1. A method for producing a three-dimensional cellulose Dry Moulded Fibres product (1) from a cellulose material (2), wherein the method comprises the steps of; arranging the cellulose material (2) in a forming mould (3);heating the forming mould (3) to a forming temperature in the range of 100°C to 300°C; andforming the cellulose product (1) from the cellulose material in the heated forming mould (3), by moulding the cellulose material (2) with a forming pressure, where a first product section (24) of the cellulose product (1) is moulded with a first forming pressure between 4-20 MPa, and where a second product section (25) of the cellulose product (1) is moulded with a second forming pressure of at least 100 MPa, wherein the cellulose material (2) is shaped into the three-dimensional cellulose product (1), and wherein the average density of the first product section (24) is below 1,30 g / cm3 and the average density of the second product section (25) is greater than 1,30 g / cm3.

2. A method according to claim 1, wherein the second forming pressure is at least 150 MPa.

3. A method according to claim 1, wherein the second forming pressure is at least 200 MPa.

4. A method according to any of the preceding claims, wherein the cellulose material is a dry-formed cellulose blank structure (2) formed in a dry-forming process where cellulose fibres are carried and formed to the dry-formed cellulose blank structure (2) by air as carrying medium.

5. A method according to any of the preceding claims, wherein the cellulose material comprises a first region corresponding to a first product section (24) of the cellulose product (1) having a weight between 400-800 GSM, and a second region corresponding to a second product section (25) of the cellulose product (1) having a weight that is higher than the weight of the first region.

6. A method according to any of claims 1 to 5, wherein the forming mould (3) comprises a first mould part (4) and a second mould part (5), where the forming mould (3) is provided with a first mould region (15) arranged to mould the first product section (24) of the cellulose product (1), and a second mould region (16) arranged to mould the second product section (25) of the cellulose product (1).

7. A method according to any of the preceding claims, wherein the cellulose material comprises at least 95% cellulose fibres by dry weight.

8. A method according to any of the preceding claims, wherein the cellulose material contains substantially only cellulose fibres.

9. A three-dimensional cellulose product (1) formed from a cellulose material (2), c h a r a c t e r i z e d i n that the cellulose product (1) comprises a first product section (24) having a density below 1,30 g / cm3 and a second product section (25) having a density greater than 1,30 g / cm3.

10. A product according to claim 9, wherein the second product section (25) is arranged at a side edge of the cellulose product (1).

11. A product according to claim 9 or 10, wherein the thickness of the second product section (25) is thinner than the thickness of the first product section (24).

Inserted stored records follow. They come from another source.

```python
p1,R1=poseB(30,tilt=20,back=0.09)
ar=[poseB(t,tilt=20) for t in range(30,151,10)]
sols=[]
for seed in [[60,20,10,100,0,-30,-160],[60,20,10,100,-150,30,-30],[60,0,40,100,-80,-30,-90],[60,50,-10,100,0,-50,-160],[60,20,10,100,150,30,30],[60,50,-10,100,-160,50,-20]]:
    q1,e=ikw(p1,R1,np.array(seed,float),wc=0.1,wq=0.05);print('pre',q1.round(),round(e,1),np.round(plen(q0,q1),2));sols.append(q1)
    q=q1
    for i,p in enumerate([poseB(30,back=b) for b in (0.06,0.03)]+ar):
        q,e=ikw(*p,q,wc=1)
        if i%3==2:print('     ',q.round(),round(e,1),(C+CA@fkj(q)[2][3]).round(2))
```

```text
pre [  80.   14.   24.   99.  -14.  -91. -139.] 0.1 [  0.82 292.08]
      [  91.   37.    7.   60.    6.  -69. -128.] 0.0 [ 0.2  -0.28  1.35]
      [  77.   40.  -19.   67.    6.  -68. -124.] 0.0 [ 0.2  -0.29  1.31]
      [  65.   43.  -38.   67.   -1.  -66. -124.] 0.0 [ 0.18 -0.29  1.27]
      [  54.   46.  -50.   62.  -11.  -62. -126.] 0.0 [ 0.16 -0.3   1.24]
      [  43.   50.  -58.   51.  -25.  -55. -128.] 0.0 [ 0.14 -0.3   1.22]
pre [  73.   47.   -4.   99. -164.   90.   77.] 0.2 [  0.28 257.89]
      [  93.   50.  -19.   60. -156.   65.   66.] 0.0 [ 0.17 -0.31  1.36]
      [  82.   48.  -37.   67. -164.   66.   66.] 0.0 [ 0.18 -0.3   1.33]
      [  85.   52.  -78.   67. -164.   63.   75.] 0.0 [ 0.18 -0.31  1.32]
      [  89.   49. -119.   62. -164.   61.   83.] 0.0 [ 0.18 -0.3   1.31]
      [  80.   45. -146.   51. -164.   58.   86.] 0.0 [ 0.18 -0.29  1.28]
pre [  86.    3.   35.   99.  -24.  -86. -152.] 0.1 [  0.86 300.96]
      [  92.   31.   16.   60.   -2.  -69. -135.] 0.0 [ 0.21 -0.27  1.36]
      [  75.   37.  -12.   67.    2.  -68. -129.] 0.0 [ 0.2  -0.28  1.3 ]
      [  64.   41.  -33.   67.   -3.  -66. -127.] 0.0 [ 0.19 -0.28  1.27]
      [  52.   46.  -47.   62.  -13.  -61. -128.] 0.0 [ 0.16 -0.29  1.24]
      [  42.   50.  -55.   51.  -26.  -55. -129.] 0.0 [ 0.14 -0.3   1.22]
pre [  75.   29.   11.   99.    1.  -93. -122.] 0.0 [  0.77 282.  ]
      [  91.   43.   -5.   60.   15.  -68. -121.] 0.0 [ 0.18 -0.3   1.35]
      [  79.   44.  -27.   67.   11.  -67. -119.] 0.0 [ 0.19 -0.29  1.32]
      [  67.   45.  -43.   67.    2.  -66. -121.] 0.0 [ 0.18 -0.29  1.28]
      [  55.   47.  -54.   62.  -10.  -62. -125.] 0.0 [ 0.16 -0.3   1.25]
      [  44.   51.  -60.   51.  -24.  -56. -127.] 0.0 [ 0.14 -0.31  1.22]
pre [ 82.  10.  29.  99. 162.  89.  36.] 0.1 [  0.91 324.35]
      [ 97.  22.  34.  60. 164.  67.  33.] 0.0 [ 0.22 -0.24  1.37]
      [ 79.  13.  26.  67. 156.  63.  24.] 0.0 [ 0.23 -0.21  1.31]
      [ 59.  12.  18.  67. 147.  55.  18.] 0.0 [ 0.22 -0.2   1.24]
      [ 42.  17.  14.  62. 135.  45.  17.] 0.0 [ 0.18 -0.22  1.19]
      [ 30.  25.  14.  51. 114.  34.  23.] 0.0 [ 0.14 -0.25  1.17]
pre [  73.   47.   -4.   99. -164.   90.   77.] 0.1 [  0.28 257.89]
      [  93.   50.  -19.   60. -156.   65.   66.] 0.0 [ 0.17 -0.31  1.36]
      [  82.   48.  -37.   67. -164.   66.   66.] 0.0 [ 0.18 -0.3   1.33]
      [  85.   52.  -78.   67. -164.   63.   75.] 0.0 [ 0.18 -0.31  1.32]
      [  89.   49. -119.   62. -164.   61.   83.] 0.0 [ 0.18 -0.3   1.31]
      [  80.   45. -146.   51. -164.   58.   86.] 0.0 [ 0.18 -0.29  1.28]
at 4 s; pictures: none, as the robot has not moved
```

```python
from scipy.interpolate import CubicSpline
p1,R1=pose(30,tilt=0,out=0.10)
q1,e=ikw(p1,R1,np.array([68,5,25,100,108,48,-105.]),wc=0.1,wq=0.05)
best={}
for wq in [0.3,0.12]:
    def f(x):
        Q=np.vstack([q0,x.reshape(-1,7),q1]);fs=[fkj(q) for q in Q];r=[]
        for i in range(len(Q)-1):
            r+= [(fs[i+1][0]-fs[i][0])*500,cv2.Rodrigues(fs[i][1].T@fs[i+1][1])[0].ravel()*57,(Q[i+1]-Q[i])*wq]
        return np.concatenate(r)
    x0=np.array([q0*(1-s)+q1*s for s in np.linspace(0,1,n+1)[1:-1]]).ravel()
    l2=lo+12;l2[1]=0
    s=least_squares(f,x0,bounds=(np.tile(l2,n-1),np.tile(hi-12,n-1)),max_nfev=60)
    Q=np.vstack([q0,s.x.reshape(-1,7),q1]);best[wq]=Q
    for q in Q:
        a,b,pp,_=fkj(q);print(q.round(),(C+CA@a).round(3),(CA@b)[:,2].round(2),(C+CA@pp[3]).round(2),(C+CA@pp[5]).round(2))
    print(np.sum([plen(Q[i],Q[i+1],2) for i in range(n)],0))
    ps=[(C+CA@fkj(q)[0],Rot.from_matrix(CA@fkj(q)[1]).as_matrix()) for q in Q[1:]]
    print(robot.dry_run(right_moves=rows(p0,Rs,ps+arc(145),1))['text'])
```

12. A product according to any of claims 9 to 11, wherein the first product section (24) of the cellulose product (1) is formed with a forming pressure between 4-20 MPa, and wherein the second product section (25) of the cellulose product (1) is formed with a forming pressure exceeding 100 MPa.

13. A product according to any of claims 9 to 12, wherein the cellulose material is a dry-formed cellulose blank structure.